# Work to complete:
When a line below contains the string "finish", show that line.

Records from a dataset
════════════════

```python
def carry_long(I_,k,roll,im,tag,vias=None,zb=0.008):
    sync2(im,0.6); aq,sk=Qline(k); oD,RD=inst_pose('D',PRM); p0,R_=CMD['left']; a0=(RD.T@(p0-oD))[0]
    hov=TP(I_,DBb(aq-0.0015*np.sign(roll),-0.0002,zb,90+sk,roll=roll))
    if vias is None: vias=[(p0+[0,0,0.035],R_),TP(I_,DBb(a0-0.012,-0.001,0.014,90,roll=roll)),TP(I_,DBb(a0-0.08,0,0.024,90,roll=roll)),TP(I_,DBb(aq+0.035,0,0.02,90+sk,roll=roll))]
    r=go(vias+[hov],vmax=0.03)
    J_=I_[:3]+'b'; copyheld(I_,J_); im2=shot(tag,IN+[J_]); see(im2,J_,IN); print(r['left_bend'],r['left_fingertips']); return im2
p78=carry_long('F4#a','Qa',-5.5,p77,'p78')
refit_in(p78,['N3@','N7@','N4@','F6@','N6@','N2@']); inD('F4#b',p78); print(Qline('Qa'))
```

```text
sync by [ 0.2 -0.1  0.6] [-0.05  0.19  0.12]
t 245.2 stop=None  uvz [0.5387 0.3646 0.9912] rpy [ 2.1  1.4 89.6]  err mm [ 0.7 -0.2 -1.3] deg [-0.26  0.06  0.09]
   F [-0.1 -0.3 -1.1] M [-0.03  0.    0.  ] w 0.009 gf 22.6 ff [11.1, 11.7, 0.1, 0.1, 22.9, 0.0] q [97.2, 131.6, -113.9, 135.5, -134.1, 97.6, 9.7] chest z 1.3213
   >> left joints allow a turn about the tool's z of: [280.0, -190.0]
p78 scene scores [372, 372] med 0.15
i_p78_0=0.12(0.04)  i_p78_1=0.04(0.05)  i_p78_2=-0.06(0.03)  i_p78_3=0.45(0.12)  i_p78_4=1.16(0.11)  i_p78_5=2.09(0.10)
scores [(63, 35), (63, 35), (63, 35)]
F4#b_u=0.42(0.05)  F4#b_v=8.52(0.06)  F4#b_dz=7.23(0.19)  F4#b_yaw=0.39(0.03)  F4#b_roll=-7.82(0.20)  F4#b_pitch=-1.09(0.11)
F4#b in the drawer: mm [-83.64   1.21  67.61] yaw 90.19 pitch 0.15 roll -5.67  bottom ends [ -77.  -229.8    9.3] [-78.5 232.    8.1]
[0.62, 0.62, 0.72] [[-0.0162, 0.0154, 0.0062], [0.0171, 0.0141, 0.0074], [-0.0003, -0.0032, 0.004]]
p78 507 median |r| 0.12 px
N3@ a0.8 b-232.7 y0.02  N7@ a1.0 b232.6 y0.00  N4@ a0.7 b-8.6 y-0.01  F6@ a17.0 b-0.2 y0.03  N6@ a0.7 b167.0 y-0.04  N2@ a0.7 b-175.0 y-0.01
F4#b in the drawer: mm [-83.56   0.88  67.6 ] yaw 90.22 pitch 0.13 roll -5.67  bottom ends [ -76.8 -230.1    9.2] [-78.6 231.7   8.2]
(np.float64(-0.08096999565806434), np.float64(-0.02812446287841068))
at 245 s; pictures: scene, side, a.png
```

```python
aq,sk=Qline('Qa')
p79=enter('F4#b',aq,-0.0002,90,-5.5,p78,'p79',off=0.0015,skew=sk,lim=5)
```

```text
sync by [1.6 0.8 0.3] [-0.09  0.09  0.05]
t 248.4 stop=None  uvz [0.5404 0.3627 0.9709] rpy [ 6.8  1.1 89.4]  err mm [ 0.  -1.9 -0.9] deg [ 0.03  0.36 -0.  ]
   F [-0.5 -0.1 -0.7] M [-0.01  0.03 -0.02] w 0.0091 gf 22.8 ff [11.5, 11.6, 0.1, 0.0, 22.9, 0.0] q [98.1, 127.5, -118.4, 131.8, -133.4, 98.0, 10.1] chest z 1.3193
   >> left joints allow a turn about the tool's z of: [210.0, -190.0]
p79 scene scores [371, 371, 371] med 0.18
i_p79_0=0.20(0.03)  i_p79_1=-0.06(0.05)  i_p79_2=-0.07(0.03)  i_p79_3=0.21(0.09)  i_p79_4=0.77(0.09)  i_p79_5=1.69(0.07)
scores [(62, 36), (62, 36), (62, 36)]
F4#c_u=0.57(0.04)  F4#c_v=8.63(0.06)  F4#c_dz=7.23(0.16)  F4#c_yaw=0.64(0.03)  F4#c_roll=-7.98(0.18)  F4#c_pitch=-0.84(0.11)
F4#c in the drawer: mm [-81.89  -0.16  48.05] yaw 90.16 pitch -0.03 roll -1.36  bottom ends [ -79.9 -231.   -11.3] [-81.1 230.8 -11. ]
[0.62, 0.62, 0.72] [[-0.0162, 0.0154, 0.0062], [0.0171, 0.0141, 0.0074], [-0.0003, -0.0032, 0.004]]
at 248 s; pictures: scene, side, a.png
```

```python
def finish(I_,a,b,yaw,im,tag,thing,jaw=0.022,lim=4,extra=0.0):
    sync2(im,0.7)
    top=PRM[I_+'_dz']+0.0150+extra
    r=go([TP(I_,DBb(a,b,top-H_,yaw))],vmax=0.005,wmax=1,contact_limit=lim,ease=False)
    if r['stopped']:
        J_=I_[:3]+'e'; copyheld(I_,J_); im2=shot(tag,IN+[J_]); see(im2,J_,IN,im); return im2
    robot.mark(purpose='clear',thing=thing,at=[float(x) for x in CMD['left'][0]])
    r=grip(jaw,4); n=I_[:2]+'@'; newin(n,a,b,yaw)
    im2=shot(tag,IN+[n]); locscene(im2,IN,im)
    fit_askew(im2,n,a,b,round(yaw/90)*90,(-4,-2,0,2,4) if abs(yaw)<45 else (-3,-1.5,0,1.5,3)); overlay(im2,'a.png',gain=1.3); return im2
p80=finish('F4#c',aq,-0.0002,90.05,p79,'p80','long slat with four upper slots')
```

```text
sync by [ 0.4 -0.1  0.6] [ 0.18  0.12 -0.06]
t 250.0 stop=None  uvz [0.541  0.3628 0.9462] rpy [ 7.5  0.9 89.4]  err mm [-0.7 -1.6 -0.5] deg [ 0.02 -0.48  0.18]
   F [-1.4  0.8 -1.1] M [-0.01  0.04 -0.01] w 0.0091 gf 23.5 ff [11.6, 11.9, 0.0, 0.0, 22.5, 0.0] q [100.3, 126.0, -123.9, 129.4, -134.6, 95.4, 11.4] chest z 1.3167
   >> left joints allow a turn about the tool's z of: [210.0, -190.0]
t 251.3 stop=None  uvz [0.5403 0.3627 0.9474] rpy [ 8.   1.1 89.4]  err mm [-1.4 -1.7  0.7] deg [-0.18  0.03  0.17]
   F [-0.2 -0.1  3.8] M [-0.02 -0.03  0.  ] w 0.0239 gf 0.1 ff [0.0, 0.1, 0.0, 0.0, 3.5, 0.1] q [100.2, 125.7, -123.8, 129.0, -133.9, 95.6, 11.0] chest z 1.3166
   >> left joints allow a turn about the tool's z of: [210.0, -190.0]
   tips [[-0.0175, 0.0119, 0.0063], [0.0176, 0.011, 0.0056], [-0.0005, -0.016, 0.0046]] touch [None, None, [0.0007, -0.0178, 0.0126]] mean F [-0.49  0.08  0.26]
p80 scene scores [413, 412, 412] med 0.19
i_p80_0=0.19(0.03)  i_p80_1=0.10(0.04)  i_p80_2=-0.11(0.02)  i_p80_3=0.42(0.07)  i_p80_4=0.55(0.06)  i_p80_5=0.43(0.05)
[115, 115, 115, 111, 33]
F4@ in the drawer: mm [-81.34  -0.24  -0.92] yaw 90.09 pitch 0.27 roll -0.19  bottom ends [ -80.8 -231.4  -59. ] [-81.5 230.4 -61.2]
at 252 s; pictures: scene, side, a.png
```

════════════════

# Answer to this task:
def finish(I_,a,b,yaw,im,tag,thing,jaw=0.022,lim=4,extra=0.0):
p80=finish('F4#c',aq,-0.0002,90.05,p79,'p80','long slat with four upper slots')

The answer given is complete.